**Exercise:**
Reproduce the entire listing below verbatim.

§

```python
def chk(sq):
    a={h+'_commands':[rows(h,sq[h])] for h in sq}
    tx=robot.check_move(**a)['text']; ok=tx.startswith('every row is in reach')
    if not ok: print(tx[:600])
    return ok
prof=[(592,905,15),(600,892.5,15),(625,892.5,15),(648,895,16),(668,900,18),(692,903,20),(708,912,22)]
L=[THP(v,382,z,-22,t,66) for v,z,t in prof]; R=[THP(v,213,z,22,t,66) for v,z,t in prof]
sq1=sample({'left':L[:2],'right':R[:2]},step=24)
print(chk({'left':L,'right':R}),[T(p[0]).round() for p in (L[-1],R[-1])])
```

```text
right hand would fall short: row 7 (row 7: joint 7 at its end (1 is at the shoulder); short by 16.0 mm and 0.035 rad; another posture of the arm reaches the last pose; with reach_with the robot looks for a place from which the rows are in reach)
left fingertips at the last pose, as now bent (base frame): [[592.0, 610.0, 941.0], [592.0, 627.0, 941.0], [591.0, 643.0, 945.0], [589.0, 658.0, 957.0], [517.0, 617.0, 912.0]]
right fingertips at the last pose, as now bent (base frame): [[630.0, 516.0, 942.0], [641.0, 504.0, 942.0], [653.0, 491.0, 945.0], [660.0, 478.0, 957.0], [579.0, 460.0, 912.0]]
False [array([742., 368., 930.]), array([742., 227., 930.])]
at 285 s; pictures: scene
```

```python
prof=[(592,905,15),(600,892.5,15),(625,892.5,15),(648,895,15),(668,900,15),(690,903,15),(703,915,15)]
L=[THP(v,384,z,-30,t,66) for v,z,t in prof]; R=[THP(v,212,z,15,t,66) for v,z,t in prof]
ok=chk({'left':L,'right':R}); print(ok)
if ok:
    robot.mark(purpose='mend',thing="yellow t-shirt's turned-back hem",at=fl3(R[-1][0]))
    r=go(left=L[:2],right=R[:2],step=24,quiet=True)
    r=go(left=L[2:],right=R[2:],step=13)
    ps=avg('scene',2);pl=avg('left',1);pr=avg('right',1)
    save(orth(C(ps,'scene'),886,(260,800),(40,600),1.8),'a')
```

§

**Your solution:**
```python
def chk(sq):
    a={h+'_commands':[rows(h,sq[h])] for h in sq}
    tx=robot.check_move(**a)['text']; ok=tx.startswith('every row is in reach')
    if not ok: print(tx[:600])
    return ok
prof=[(592,905,15),(600,892.5,15),(625,892.5,15),(648,895,16),(668,900,18),(692,903,20),(708,912,22)]
L=[THP(v,382,z,-22,t,66) for v,z,t in prof]; R=[THP(v,213,z,22,t,66) for v,z,t in prof]
sq1=sample({'left':L[:2],'right':R[:2]},step=24)
print(chk({'left':L,'right':R}),[T(p[0]).round() for p in (L[-1],R[-1])])
```

```text
right hand would fall short: row 7 (row 7: joint 7 at its end (1 is at the shoulder); short by 16.0 mm and 0.035 rad; another posture of the arm reaches the last pose; with reach_with the robot looks for a place from which the rows are in reach)
left fingertips at the last pose, as now bent (base frame): [[592.0, 610.0, 941.0], [592.0, 627.0, 941.0], [591.0, 643.0, 945.0], [589.0, 658.0, 957.0], [517.0, 617.0, 912.0]]
right fingertips at the last pose, as now bent (base frame): [[630.0, 516.0, 942.0], [641.0, 504.0, 942.0], [653.0, 491.0, 945.0], [660.0, 478.0, 957.0], [579.0, 460.0, 912.0]]
False [array([742., 368., 930.]), array([742., 227., 930.])]
at 285 s; pictures: scene
```

```python
prof=[(592,905,15),(600,892.5,15),(625,892.5,15),(648,895,15),(668,900,15),(690,903,15),(703,915,15)]
L=[THP(v,384,z,-30,t,66) for v,z,t in prof]; R=[THP(v,212,z,15,t,66) for v,z,t in prof]
ok=chk({'left':L,'right':R}); print(ok)
if ok:
    robot.mark(purpose='mend',thing="yellow t-shirt's turned-back hem",at=fl3(R[-1][0]))
    r=go(left=L[:2],right=R[:2],step=24,quiet=True)
    r=go(left=L[2:],right=R[2:],step=13)
    ps=avg('scene',2);pl=avg('left',1);pr=avg('right',1)
    save(orth(C(ps,'scene'),886,(260,800),(40,600),1.8),'a')
```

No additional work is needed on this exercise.